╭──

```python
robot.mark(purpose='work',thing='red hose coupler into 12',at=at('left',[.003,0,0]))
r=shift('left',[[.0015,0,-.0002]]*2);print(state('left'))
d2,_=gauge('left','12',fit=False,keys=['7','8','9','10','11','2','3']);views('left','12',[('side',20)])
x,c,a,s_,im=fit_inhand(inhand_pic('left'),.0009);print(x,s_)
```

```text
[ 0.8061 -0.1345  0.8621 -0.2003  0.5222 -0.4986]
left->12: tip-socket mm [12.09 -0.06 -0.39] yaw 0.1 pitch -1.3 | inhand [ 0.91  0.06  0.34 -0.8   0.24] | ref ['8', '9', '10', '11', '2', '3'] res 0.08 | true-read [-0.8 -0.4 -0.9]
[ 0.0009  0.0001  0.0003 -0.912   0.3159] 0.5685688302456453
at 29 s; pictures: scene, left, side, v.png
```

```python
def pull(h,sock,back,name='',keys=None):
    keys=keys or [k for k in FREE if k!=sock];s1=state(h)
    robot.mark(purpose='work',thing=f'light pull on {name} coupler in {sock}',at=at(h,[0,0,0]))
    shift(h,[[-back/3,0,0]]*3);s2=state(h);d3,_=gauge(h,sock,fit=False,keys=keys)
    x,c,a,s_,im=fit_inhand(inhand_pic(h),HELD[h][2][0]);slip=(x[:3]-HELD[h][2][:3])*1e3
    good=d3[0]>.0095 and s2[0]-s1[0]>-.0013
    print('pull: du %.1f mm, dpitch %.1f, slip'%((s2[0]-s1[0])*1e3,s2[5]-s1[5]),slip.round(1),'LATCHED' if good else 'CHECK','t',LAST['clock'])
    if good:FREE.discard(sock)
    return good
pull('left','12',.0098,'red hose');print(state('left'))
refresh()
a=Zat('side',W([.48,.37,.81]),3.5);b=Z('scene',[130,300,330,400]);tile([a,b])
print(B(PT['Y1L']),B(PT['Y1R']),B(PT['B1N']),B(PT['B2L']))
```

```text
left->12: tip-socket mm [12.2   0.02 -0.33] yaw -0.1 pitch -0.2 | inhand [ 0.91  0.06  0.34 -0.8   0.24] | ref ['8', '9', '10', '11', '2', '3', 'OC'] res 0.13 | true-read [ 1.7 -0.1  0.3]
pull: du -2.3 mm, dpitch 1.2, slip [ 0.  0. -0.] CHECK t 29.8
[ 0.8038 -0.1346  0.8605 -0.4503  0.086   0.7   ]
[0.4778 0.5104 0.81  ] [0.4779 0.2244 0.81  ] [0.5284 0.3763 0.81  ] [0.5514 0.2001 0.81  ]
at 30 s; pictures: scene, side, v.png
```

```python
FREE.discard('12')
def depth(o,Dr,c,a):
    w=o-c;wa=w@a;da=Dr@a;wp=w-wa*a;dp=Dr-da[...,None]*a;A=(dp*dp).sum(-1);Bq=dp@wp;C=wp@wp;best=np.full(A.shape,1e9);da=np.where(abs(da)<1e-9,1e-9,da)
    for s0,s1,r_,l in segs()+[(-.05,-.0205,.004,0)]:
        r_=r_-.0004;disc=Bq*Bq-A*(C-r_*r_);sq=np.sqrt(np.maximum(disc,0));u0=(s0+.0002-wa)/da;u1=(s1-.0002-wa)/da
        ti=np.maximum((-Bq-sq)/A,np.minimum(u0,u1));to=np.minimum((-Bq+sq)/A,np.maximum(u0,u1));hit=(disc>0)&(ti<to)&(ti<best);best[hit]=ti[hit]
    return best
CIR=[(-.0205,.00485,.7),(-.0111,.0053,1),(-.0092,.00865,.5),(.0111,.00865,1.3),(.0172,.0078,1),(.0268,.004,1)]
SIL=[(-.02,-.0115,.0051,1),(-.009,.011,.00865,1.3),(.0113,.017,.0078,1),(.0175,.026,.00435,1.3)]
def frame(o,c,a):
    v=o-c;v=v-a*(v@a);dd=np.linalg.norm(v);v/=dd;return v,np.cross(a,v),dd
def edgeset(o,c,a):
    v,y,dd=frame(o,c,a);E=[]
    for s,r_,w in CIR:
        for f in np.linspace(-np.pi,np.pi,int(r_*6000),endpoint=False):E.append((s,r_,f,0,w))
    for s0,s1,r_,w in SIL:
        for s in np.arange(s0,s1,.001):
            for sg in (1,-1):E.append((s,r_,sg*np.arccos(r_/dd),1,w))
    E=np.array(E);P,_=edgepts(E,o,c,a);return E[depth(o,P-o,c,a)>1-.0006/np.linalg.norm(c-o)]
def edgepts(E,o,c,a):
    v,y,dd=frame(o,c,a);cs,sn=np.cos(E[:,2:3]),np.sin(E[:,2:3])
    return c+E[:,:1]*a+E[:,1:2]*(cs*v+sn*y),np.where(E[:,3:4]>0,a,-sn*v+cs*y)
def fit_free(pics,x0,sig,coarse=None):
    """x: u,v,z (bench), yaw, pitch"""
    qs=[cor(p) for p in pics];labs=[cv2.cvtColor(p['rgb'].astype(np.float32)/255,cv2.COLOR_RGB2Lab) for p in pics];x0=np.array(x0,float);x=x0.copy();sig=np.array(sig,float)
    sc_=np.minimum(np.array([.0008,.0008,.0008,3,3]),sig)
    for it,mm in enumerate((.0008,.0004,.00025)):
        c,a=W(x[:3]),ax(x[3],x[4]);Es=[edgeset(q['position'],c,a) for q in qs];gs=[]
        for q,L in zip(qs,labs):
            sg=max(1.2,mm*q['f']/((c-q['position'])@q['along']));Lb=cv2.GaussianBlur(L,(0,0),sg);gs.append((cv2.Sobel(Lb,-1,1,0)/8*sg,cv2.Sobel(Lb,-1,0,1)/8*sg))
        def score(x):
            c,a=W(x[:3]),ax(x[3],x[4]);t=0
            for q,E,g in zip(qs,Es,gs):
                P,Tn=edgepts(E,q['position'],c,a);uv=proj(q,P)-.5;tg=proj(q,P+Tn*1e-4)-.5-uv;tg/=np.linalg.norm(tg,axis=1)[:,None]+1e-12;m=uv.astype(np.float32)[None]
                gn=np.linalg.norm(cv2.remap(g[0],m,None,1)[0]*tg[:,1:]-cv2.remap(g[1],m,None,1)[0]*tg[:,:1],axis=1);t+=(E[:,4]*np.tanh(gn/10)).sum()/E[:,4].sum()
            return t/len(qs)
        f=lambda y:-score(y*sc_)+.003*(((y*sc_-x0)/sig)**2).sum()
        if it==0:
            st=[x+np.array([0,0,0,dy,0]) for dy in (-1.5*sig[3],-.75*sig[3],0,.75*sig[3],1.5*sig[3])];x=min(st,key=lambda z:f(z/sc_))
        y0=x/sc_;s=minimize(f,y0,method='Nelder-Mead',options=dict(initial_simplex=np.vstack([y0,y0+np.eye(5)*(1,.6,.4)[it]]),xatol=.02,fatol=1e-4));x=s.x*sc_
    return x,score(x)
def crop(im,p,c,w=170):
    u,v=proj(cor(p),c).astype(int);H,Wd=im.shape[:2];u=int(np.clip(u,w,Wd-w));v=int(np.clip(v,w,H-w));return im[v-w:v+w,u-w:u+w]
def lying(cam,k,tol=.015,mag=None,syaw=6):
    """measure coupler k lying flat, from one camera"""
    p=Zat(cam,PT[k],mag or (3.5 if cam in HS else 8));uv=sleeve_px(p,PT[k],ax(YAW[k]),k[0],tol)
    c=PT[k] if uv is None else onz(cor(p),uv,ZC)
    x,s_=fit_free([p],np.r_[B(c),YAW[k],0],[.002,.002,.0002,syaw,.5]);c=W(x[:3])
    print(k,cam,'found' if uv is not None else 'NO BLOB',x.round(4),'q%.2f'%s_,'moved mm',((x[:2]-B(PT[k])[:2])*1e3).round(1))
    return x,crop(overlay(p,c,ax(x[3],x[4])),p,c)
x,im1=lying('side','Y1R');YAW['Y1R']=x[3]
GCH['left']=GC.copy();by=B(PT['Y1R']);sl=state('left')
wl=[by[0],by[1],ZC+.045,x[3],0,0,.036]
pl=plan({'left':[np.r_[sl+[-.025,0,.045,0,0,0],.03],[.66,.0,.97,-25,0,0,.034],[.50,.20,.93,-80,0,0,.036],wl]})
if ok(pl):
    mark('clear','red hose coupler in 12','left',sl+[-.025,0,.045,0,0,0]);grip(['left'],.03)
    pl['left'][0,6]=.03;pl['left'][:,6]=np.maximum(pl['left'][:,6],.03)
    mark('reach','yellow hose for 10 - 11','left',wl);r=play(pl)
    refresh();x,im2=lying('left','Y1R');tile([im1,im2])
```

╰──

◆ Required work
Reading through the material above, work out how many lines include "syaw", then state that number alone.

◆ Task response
2